★★★ UN BALLO IN MASCHERA, OPERA NORTH Dramatically muddled, musically satisfying account of a Verdi masterpiece
You’d expect a degree of mischief and bafflement in an opera about mistaken identity, closing with a scene set at a masked ball. But Tim Albery’s new Opera North Un ballo in maschera is confusing for the wrong reasons, its shortcomings all the more irritating compared how good the performance actually sounds. Verdi was forced by censors to relocate his 18th century Swedish shenanigans to Boston, his real life protagonists recast as nonsensical fakes (King Gustav becoming "Riccardo, Earl of Warwick"). Albery sensibly returns us to Northern Europe, the sets and costumes suggesting that we’re in the mid-20th century.
Designer Hannah Clark’s dour colour scheme is pure Scandi-noir, though the grey suits worn by the chorus in the opening scene make it difficult to discern who’s who and who’s singing what. Rafael Rojas’s King Gustavo could be just another bloke in a nicely cut suit. He's more stressed-out senior manager than commanding head of state, complete with a capable PA in the form of a scene-stealing Tereza Gevorgyan as Oscar (pictured below). Rojas sings beautifully, if a little harshly at times, but he's a tad too sympathetic: we don't understand why he's so despised by those plotting against him.
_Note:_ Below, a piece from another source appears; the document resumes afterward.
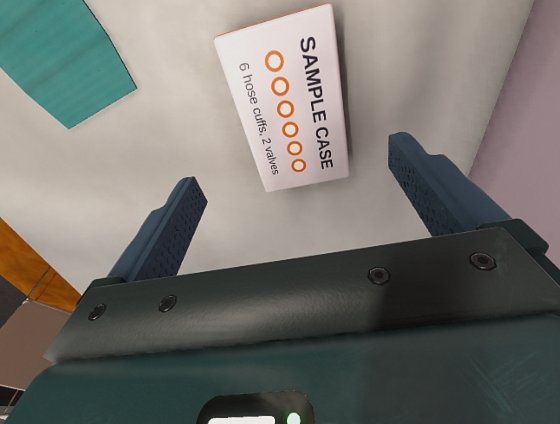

Still, Antonio Somma’s lucid libretto and some of Verdi’s most viscerally entertaining music make the production whizz by, despite the incongruities piling up. Patricia Bardon’s commanding clairvoyant Ulrica is excellent, though why she’s dressed up to resemble Marlene Dietrich, holding court in what looks like the Black Lodge from David Lynch’s Twin Peaks, is left unexplained. Still, seeing the red drapes slowly rise is a visual treat, and it’s fun to watch Rojas disguised as a sea captain. As you’d expect, the forecast is stormy, Ulrica predicting that Gustavo will be killed by the next person to shake his hand. Inevitably, this turns out to be his best friend and advisor Anckarström, sympathetically portrayed by a fresh-voiced Philip Rhodes.
The most arresting singing comes from the Hungarian soprano Adrienn Miksch (pictured below with Rhodes) as Anckarström’s wife Amelia: her extended love scene with Gustavo at the start of Act II is riveting, her high pianissimo notes perched on the very edge of audibility. Glorious playing too from the company’s former music director Richard Farnes’s orchestra, the weeping cor anglais solo matching Miksch note for note. Farnes’s dynamic control is his greatest asset: he revels in Verdi’s quirky details and never lets the orchestra overwhelm his voices. The fortissimo chord which erupts when Gustavo and Amelia declare their love is overwhelming. They make a credible couple, his bluff, no-nonsense manner matched by her refinement. Miksch is especially good near the opening of the final act, accepting her husband’s brutal demands with heartbreaking stoicism.
The titular masked ball is unseen; instead, we see the guests catching their breath between dances. Having the entire cast bewigged in whiteface makeup is disconcerting, as if we’ve suddenly leapt back 200 years. Trying to spot Gustavo and Anckarström is like playing a live action version of Where’s Wally? And why is Gevorgyan’s Oscar now a young girl in a ball gown? I was baffled. Happily, outstanding chorus work and Farnes’s electrifying conducting save the day: the bleak close packs a mighty punch and we’re left wanting more. Decent, but not quite decent enough, especially given Albery’s excellent track record with this company.